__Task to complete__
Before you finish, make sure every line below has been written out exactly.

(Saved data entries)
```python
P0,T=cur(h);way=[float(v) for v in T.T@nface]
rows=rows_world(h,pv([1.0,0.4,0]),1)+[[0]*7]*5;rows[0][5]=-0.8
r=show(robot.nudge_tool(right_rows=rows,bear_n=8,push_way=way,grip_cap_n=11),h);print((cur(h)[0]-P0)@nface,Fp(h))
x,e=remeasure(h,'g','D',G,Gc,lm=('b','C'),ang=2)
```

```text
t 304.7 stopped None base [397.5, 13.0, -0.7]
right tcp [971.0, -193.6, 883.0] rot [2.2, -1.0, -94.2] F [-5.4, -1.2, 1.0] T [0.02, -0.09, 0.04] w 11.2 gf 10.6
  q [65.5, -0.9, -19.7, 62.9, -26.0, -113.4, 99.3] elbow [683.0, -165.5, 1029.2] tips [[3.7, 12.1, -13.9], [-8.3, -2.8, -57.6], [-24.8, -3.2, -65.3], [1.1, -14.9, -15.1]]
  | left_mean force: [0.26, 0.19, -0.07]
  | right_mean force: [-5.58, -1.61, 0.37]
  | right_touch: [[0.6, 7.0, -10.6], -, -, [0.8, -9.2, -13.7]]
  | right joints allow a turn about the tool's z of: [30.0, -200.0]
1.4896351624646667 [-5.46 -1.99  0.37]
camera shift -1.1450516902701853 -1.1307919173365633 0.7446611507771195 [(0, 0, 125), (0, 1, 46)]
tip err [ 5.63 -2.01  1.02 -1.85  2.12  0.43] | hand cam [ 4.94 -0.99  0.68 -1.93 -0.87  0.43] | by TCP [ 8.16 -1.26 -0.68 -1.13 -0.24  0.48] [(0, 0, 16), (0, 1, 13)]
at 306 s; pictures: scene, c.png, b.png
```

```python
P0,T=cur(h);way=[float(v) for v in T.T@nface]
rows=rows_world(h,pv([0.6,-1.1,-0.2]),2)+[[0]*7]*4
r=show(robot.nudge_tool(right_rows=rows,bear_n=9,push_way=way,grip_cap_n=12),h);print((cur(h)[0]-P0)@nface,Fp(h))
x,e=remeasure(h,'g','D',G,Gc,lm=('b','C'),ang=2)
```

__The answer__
```python
P0,T=cur(h);way=[float(v) for v in T.T@nface]
rows=rows_world(h,pv([1.0,0.4,0]),1)+[[0]*7]*5;rows[0][5]=-0.8
r=show(robot.nudge_tool(right_rows=rows,bear_n=8,push_way=way,grip_cap_n=11),h);print((cur(h)[0]-P0)@nface,Fp(h))
x,e=remeasure(h,'g','D',G,Gc,lm=('b','C'),ang=2)
```

```text
t 304.7 stopped None base [397.5, 13.0, -0.7]
right tcp [971.0, -193.6, 883.0] rot [2.2, -1.0, -94.2] F [-5.4, -1.2, 1.0] T [0.02, -0.09, 0.04] w 11.2 gf 10.6
  q [65.5, -0.9, -19.7, 62.9, -26.0, -113.4, 99.3] elbow [683.0, -165.5, 1029.2] tips [[3.7, 12.1, -13.9], [-8.3, -2.8, -57.6], [-24.8, -3.2, -65.3], [1.1, -14.9, -15.1]]
  | left_mean force: [0.26, 0.19, -0.07]
  | right_mean force: [-5.58, -1.61, 0.37]
  | right_touch: [[0.6, 7.0, -10.6], -, -, [0.8, -9.2, -13.7]]
  | right joints allow a turn about the tool's z of: [30.0, -200.0]
1.4896351624646667 [-5.46 -1.99  0.37]
camera shift -1.1450516902701853 -1.1307919173365633 0.7446611507771195 [(0, 0, 125), (0, 1, 46)]
tip err [ 5.63 -2.01  1.02 -1.85  2.12  0.43] | hand cam [ 4.94 -0.99  0.68 -1.93 -0.87  0.43] | by TCP [ 8.16 -1.26 -0.68 -1.13 -0.24  0.48] [(0, 0, 16), (0, 1, 13)]
at 306 s; pictures: scene, c.png, b.png
```

```python
P0,T=cur(h);way=[float(v) for v in T.T@nface]
rows=rows_world(h,pv([0.6,-1.1,-0.2]),2)+[[0]*7]*4
r=show(robot.nudge_tool(right_rows=rows,bear_n=9,push_way=way,grip_cap_n=12),h);print((cur(h)[0]-P0)@nface,Fp(h))
x,e=remeasure(h,'g','D',G,Gc,lm=('b','C'),ang=2)
```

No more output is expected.